I make a tweaked version adding a pkg of chicken ramen (noodles boiled very al dente first) and its seasoning packet, and add bean sprouts at the very end, and some cashew nuts. To fry, I add grated fresh ginger and minced garlic to the oil. A bit of sesame oil toward the end.

I know it's not classic. Classic would be (IMO) green onion, diced cha siu (BBQ pork), egg, soy.

pinto

(106,886 posts)
8. I'll echo sesame oil. Also ginger and garlic.
Mon Jul 2, 2012, 09:52 AM
Jul 2012

An FYI re: Five Spice powder - a little bit goes a long way. Have fun!

 

HopeHoops

(47,675 posts)
9. Cook it in sesame oil instead of peanut and try flavorings like dulse and cashews.
Mon Jul 2, 2012, 10:44 AM
Jul 2012

Dulse tastes really salty, but it is very low in sodium. It's packed full of trace minerals and that's why it tastes salty. Instead of soy sauce, use tamari, shoyu, or miso. If you can't handle wheat products, stay away from tamari. The three I listed have strong flavors but not as much sodium. I usually throw in mushrooms, carrots peelings, even apple chunks. Get creative. Also, try using chunk-cut firm tofu or tempeh instead of chicken. They add body, soak up the sauce, and give the rice more body. Chicken needs to be soaked out the wazoo to get it to taste like anything. A marinade of soy sauce, olive oil, and spices of your choice will help any of the chunks. It only takes an hour to be effective. The remaining liquid can be added to the rice if it needs more fluids. Also, use brown rice, not jasmine. Pre-cook it (15 minutes covered, stir once, 10 minutes covered).
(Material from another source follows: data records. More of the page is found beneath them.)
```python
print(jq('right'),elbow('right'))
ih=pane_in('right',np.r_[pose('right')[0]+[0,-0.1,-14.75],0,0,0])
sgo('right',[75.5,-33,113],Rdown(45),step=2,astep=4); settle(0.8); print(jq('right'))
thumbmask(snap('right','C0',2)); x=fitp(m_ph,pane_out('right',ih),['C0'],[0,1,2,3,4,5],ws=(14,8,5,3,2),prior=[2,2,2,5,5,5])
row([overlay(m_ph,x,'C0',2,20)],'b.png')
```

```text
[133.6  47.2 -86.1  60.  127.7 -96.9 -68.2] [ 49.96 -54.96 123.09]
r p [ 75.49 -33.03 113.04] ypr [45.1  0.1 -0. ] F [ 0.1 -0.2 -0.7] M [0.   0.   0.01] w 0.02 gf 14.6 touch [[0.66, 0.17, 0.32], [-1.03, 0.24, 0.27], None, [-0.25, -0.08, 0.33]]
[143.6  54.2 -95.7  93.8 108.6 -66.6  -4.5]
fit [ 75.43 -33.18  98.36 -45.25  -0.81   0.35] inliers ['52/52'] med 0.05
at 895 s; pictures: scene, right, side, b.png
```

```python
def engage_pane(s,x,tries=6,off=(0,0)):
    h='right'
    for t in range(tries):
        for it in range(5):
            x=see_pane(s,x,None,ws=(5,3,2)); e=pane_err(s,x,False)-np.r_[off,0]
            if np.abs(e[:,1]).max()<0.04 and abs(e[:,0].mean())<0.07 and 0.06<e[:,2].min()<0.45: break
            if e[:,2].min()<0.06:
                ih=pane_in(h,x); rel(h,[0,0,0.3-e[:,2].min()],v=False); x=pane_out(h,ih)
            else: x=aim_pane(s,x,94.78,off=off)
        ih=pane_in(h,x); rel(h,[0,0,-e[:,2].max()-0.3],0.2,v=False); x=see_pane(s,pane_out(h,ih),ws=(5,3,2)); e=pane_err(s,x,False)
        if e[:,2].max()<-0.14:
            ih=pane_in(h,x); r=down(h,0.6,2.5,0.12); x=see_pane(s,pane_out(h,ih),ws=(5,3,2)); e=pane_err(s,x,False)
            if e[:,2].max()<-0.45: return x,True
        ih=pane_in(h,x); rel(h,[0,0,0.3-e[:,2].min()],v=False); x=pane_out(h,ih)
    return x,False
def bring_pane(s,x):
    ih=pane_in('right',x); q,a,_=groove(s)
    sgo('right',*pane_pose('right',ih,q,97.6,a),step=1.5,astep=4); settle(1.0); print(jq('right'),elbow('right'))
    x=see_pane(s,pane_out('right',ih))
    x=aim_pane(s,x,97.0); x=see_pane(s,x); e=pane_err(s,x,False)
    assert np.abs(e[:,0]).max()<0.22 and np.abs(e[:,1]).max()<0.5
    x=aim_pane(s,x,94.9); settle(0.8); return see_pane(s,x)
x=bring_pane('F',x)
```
It will crisp up nicely in the oil. I also like to drop an egg into the mixture as it approaches completion. Old habit.



surrealAmerican

(11,362 posts)
10. Definitely ginger and garlic ...
Mon Jul 2, 2012, 03:26 PM
Jul 2012

... (fresh, if you have them), and also a bit of lemon juice - not so much that it will taste "lemony", but just enough to round out the flavor.